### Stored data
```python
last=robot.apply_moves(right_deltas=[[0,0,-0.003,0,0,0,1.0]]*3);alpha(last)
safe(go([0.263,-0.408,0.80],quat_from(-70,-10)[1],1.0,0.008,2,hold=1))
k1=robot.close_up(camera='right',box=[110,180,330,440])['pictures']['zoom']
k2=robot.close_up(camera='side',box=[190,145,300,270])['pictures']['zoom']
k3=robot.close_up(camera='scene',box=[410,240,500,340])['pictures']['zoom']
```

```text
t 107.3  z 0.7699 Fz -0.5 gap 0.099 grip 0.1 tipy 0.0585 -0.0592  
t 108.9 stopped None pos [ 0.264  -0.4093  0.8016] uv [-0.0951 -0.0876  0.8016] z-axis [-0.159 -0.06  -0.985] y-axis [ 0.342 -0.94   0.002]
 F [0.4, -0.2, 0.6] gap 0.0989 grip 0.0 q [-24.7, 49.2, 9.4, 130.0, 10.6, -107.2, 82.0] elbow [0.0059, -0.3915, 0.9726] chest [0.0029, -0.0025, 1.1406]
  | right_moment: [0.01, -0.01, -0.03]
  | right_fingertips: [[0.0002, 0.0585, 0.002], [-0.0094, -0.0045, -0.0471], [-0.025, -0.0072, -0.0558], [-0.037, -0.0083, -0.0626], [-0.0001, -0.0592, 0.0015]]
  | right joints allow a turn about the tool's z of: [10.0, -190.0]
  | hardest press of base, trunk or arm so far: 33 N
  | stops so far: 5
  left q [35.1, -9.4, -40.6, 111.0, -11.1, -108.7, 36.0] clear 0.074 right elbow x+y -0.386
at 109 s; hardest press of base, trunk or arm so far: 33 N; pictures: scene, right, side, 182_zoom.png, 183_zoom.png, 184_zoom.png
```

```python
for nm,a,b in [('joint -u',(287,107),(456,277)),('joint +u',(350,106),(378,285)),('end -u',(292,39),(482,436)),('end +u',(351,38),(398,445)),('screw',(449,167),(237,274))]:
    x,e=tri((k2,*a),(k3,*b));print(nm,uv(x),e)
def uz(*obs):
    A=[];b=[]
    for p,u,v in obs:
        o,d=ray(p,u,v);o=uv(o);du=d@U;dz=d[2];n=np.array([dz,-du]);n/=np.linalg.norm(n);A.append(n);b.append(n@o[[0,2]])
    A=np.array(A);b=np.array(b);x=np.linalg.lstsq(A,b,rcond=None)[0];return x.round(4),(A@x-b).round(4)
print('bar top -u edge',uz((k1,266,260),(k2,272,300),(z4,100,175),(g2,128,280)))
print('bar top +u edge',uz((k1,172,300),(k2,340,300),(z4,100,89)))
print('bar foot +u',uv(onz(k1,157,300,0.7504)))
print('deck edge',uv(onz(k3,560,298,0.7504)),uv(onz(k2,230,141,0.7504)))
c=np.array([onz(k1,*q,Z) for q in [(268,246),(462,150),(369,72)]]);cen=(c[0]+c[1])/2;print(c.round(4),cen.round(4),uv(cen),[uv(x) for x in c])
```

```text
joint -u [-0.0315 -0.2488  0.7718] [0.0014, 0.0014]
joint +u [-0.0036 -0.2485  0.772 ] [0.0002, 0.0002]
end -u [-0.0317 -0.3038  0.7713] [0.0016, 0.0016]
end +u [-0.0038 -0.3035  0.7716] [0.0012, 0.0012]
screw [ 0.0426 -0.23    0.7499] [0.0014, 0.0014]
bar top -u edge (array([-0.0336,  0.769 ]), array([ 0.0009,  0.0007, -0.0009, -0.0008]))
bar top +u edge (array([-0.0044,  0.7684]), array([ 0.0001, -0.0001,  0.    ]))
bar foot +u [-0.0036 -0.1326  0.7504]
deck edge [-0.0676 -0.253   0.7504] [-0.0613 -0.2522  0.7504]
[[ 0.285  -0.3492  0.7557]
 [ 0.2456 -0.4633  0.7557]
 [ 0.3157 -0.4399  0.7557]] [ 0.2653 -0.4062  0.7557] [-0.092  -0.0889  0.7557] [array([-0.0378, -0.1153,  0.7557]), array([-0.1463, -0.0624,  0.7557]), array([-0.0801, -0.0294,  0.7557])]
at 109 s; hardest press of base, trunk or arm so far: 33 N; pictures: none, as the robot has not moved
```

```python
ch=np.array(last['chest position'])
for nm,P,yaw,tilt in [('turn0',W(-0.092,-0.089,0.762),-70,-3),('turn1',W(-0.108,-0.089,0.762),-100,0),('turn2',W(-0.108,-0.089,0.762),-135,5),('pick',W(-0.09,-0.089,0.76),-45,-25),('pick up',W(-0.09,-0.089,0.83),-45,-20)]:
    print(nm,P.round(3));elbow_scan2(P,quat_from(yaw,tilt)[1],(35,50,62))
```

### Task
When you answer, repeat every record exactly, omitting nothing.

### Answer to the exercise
```python
last=robot.apply_moves(right_deltas=[[0,0,-0.003,0,0,0,1.0]]*3);alpha(last)
safe(go([0.263,-0.408,0.80],quat_from(-70,-10)[1],1.0,0.008,2,hold=1))
k1=robot.close_up(camera='right',box=[110,180,330,440])['pictures']['zoom']
k2=robot.close_up(camera='side',box=[190,145,300,270])['pictures']['zoom']
k3=robot.close_up(camera='scene',box=[410,240,500,340])['pictures']['zoom']
```

```text
t 107.3  z 0.7699 Fz -0.5 gap 0.099 grip 0.1 tipy 0.0585 -0.0592  
t 108.9 stopped None pos [ 0.264  -0.4093  0.8016] uv [-0.0951 -0.0876  0.8016] z-axis [-0.159 -0.06  -0.985] y-axis [ 0.342 -0.94   0.002]
 F [0.4, -0.2, 0.6] gap 0.0989 grip 0.0 q [-24.7, 49.2, 9.4, 130.0, 10.6, -107.2, 82.0] elbow [0.0059, -0.3915, 0.9726] chest [0.0029, -0.0025, 1.1406]
  | right_moment: [0.01, -0.01, -0.03]
  | right_fingertips: [[0.0002, 0.0585, 0.002], [-0.0094, -0.0045, -0.0471], [-0.025, -0.0072, -0.0558], [-0.037, -0.0083, -0.0626], [-0.0001, -0.0592, 0.0015]]
  | right joints allow a turn about the tool's z of: [10.0, -190.0]
  | hardest press of base, trunk or arm so far: 33 N
  | stops so far: 5
  left q [35.1, -9.4, -40.6, 111.0, -11.1, -108.7, 36.0] clear 0.074 right elbow x+y -0.386
at 109 s; hardest press of base, trunk or arm so far: 33 N; pictures: scene, right, side, 182_zoom.png, 183_zoom.png, 184_zoom.png
```

```python
for nm,a,b in [('joint -u',(287,107),(456,277)),('joint +u',(350,106),(378,285)),('end -u',(292,39),(482,436)),('end +u',(351,38),(398,445)),('screw',(449,167),(237,274))]:
    x,e=tri((k2,*a),(k3,*b));print(nm,uv(x),e)
def uz(*obs):
    A=[];b=[]
    for p,u,v in obs:
        o,d=ray(p,u,v);o=uv(o);du=d@U;dz=d[2];n=np.array([dz,-du]);n/=np.linalg.norm(n);A.append(n);b.append(n@o[[0,2]])
    A=np.array(A);b=np.array(b);x=np.linalg.lstsq(A,b,rcond=None)[0];return x.round(4),(A@x-b).round(4)
print('bar top -u edge',uz((k1,266,260),(k2,272,300),(z4,100,175),(g2,128,280)))
print('bar top +u edge',uz((k1,172,300),(k2,340,300),(z4,100,89)))
print('bar foot +u',uv(onz(k1,157,300,0.7504)))
print('deck edge',uv(onz(k3,560,298,0.7504)),uv(onz(k2,230,141,0.7504)))
c=np.array([onz(k1,*q,Z) for q in [(268,246),(462,150),(369,72)]]);cen=(c[0]+c[1])/2;print(c.round(4),cen.round(4),uv(cen),[uv(x) for x in c])
```

```text
joint -u [-0.0315 -0.2488  0.7718] [0.0014, 0.0014]
joint +u [-0.0036 -0.2485  0.772 ] [0.0002, 0.0002]
end -u [-0.0317 -0.3038  0.7713] [0.0016, 0.0016]
end +u [-0.0038 -0.3035  0.7716] [0.0012, 0.0012]
screw [ 0.0426 -0.23    0.7499] [0.0014, 0.0014]
bar top -u edge (array([-0.0336,  0.769 ]), array([ 0.0009,  0.0007, -0.0009, -0.0008]))
bar top +u edge (array([-0.0044,  0.7684]), array([ 0.0001, -0.0001,  0.    ]))
bar foot +u [-0.0036 -0.1326  0.7504]
deck edge [-0.0676 -0.253   0.7504] [-0.0613 -0.2522  0.7504]
[[ 0.285  -0.3492  0.7557]
 [ 0.2456 -0.4633  0.7557]
 [ 0.3157 -0.4399  0.7557]] [ 0.2653 -0.4062  0.7557] [-0.092  -0.0889  0.7557] [array([-0.0378, -0.1153,  0.7557]), array([-0.1463, -0.0624,  0.7557]), array([-0.0801, -0.0294,  0.7557])]
at 109 s; hardest press of base, trunk or arm so far: 33 N; pictures: none, as the robot has not moved
```

```python
ch=np.array(last['chest position'])
for nm,P,yaw,tilt in [('turn0',W(-0.092,-0.089,0.762),-70,-3),('turn1',W(-0.108,-0.089,0.762),-100,0),('turn2',W(-0.108,-0.089,0.762),-135,5),('pick',W(-0.09,-0.089,0.76),-45,-25),('pick up',W(-0.09,-0.089,0.83),-45,-20)]:
    print(nm,P.round(3));elbow_scan2(P,quat_from(yaw,tilt)[1],(35,50,62))
```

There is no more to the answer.